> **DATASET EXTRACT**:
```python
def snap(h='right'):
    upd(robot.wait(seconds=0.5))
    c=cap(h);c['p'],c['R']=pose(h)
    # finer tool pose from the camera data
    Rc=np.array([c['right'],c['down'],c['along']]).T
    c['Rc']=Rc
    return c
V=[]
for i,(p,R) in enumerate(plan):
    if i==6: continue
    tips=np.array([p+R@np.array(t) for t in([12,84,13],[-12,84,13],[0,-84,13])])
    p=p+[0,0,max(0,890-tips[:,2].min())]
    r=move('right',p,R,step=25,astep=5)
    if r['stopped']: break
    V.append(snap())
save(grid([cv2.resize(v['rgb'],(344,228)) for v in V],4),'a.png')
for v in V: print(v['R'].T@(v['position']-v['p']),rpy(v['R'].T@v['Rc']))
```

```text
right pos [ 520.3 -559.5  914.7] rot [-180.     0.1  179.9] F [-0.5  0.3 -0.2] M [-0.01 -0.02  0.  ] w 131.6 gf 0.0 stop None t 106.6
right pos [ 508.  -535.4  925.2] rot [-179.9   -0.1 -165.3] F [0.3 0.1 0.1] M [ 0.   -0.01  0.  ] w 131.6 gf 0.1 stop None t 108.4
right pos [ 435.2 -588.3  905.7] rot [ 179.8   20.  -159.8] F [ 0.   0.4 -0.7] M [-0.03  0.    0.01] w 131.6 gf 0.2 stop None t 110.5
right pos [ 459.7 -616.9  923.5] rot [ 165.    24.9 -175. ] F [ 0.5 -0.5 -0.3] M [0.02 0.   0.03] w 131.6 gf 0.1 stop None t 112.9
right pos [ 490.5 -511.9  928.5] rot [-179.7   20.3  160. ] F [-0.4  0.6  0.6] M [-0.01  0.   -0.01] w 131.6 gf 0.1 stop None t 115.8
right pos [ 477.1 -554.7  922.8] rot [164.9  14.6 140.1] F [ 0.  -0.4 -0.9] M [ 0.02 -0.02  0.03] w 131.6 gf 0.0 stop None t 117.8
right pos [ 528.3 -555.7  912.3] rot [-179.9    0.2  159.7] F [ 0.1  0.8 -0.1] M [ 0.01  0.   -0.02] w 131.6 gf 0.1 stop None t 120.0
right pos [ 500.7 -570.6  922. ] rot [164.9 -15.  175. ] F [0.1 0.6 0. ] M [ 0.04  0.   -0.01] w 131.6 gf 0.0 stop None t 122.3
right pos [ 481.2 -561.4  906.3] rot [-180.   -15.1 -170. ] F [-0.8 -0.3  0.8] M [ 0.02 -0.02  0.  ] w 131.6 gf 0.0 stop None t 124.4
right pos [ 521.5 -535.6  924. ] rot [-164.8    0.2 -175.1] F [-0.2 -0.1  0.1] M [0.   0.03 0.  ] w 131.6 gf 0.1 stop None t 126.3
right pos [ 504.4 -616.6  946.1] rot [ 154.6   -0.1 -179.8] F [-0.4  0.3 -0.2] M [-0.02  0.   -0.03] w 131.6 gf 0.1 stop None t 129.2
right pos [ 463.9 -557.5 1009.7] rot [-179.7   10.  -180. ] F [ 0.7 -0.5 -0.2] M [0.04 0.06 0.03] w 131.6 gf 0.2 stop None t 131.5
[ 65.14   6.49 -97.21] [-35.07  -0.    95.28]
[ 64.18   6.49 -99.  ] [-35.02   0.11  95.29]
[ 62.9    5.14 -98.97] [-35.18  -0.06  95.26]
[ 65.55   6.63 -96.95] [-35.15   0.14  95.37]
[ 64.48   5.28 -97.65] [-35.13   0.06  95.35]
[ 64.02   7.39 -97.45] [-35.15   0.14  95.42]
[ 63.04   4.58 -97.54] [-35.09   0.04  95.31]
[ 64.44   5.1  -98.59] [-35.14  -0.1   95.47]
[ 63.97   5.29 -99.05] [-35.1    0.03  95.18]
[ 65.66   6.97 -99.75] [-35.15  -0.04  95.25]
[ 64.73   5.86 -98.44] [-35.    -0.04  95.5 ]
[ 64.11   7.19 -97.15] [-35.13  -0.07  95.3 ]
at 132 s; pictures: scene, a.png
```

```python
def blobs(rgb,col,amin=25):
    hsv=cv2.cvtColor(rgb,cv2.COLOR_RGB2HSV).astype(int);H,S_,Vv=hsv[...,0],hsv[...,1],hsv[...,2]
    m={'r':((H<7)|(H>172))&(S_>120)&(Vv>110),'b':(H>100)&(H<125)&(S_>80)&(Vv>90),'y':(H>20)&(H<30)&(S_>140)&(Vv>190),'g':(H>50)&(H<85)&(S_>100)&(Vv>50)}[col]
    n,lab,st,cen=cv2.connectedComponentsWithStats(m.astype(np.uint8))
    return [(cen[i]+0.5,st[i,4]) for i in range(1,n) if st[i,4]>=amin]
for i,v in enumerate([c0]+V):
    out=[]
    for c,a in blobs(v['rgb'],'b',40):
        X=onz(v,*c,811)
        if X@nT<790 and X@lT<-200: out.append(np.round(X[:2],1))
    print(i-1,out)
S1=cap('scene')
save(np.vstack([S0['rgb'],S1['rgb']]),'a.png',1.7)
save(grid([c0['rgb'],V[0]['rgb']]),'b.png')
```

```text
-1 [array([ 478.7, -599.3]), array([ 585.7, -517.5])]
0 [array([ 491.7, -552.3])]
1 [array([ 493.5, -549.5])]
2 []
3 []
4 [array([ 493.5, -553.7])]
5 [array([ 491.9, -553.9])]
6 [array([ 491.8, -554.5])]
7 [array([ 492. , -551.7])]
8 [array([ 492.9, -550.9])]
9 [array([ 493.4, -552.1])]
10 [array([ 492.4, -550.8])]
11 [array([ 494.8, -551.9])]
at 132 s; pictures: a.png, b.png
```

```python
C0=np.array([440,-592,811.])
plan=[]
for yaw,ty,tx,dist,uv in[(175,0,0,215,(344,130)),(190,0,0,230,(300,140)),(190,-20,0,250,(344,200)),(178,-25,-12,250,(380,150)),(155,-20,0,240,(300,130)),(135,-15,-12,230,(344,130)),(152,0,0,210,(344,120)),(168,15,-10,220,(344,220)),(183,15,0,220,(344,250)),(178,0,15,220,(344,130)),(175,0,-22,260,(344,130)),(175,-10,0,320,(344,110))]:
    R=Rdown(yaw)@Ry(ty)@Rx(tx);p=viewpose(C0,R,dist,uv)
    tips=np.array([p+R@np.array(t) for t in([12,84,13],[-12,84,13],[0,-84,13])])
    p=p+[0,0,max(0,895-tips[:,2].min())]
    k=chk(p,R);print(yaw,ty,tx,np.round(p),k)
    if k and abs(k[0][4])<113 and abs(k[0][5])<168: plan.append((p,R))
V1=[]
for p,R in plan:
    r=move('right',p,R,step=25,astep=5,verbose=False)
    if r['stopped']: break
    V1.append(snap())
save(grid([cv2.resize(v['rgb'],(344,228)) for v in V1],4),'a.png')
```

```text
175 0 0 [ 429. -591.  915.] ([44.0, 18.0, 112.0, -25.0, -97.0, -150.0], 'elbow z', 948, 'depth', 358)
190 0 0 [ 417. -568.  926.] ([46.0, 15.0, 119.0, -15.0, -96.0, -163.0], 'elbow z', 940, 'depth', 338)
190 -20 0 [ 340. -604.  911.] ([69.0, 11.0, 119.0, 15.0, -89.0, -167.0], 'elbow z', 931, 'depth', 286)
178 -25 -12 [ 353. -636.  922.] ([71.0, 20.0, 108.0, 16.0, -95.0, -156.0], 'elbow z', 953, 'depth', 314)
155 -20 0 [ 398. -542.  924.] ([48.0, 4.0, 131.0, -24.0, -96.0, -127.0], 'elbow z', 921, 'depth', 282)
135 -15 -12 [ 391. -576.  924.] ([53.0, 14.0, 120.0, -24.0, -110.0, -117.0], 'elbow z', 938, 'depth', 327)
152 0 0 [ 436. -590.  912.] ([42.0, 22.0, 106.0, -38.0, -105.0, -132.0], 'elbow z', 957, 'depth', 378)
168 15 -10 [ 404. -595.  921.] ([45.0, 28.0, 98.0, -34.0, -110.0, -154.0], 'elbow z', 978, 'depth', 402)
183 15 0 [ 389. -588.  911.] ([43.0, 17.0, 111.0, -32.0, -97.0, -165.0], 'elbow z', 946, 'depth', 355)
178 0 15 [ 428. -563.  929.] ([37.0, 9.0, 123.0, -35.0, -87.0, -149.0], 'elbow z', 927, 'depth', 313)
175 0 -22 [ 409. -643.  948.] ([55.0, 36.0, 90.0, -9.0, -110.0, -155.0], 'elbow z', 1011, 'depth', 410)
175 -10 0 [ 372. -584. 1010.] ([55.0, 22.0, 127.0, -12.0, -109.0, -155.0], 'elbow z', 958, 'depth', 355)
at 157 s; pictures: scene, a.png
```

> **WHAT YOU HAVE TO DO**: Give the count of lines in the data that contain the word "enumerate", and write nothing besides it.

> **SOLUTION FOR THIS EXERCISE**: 2